News

Hazing illegal but persistent - hazing of women cadets at the Virginia Military Institute

by Linda L. Meggett , July 5, 2007

CHARLESTON, S.C. -- The kind of hazing that allegedly happened to two female cadets at The Citadel in recent months is nothing new.

Jeanie Mentavlos of Charlotte, N.C., and Kim Messer of Clover, S.C., alleged that they were physically and verbally hazed by upperclassmen after suffering stress fractures that exempted them from rigorous marching and other military training. The alleged hazings were made public December 13 and college administrators asked the State Law Enforcement Division and the FBI to investigate.

Although school regulations and state law prohibit the practice, allegations of hazing incidents have persisted. Some cases have been reported, but others have taken years to be told. Thirty years ago, The Citadel's first Black cadet, Charles D. Foster, was the alleged victim of abuse but only a few of his classmates would say it publicly.

Messer's father reported that a Citadel upperclassman used a rifle to shove the two female freshmen against a barracks wall. There were also allegations that someone squirted liquid nail polish remover on their clothing and ignited it. Two male cadets were suspended and five others were relieved of their duties because of the incidents.

The other two female cadets, Petra Lovetinska, a Czech national from Washington, D.C., and Nancy Mace of Goose Creek, S.C. have not reported any hazing incidents.

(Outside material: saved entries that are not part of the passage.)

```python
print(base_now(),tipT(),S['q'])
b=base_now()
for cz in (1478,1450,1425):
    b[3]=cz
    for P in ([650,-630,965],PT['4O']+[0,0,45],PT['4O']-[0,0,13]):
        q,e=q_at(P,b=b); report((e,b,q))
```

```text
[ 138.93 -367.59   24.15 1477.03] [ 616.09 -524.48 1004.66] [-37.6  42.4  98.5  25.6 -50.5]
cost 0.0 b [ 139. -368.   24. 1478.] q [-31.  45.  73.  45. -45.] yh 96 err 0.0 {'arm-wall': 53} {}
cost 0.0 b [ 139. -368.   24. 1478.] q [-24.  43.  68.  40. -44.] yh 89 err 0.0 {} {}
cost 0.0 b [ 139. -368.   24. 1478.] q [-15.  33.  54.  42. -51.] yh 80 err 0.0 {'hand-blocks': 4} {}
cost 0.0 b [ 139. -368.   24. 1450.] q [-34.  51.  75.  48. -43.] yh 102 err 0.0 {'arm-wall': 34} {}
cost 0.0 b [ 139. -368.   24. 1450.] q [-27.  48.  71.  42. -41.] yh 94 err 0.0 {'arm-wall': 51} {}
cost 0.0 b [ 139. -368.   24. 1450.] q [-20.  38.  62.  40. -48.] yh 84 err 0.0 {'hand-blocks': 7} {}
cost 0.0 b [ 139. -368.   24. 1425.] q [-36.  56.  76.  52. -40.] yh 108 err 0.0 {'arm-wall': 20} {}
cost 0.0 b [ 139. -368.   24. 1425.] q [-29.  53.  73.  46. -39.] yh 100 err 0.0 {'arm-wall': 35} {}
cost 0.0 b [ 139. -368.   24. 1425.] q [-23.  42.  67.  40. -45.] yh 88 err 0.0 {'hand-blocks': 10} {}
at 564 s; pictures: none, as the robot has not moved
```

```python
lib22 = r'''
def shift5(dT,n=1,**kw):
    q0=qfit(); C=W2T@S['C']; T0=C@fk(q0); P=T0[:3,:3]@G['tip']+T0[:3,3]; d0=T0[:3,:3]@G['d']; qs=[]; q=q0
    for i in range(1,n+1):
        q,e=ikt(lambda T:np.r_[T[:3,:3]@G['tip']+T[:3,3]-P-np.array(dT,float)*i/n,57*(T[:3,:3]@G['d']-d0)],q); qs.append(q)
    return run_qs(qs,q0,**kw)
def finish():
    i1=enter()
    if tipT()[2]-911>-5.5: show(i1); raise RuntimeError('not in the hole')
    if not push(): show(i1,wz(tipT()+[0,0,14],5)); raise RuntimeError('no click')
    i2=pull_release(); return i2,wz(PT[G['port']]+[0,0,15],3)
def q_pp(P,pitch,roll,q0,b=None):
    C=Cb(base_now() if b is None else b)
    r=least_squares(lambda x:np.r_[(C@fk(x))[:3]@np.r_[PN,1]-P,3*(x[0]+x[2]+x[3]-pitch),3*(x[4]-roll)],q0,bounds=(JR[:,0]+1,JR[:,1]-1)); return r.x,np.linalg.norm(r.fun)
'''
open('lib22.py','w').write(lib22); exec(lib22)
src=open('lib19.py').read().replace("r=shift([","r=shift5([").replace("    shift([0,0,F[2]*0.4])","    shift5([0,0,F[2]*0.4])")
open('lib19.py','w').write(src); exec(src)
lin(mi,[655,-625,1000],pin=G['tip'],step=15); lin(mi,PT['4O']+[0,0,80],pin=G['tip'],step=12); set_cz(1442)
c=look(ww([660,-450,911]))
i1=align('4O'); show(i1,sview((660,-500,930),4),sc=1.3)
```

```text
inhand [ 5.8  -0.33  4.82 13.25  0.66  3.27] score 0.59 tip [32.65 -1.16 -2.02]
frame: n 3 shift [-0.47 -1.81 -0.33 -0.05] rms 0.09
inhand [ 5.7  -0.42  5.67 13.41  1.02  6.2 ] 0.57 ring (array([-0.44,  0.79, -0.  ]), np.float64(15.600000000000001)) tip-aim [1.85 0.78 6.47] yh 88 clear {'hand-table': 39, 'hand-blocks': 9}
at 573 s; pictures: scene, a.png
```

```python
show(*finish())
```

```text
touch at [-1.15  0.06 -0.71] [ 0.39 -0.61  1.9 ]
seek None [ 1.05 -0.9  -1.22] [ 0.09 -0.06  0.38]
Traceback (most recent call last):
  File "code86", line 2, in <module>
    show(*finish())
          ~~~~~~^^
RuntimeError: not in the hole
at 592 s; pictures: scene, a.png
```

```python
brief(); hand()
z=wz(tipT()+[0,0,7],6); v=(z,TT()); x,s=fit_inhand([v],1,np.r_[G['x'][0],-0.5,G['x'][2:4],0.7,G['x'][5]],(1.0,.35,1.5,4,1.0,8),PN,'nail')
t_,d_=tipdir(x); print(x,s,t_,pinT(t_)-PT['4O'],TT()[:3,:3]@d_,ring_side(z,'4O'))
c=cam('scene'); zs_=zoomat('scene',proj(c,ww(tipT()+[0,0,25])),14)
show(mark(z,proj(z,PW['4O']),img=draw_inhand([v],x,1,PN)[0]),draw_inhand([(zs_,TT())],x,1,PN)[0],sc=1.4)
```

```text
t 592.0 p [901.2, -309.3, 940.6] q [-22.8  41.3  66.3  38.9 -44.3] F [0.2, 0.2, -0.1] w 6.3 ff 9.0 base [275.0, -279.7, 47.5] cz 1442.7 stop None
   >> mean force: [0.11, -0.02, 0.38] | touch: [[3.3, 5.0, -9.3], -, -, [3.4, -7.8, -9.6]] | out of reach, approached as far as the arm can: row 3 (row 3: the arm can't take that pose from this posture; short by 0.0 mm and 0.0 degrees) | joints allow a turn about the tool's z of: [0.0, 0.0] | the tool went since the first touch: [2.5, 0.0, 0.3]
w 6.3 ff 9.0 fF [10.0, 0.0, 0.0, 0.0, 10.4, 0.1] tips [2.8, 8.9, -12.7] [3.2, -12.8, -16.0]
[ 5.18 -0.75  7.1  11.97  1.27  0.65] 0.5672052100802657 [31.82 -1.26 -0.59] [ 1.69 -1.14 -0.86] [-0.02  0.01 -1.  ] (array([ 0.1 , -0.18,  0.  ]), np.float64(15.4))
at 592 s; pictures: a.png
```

The four females were admitted to The Citadel last fall after the U.S. Supreme Court ruled last summer that Virginia Military Institute's all-male admissions policy was unconstitutional. The Citadel and Virginia Military Institute were the last two state-supported all-male colleges.

The first year for freshmen -- or knobs, as they are called at the academy -- has been traditionally tough, combining intense physical training and psychological confrontation along with the daily class work. However, some upperclassmen have taken the confrontational aspect to the extreme. As a result, the fourth-class system has been scrutinized a number of times in the past two decades -- including in 1968, two years after Foster's arrival.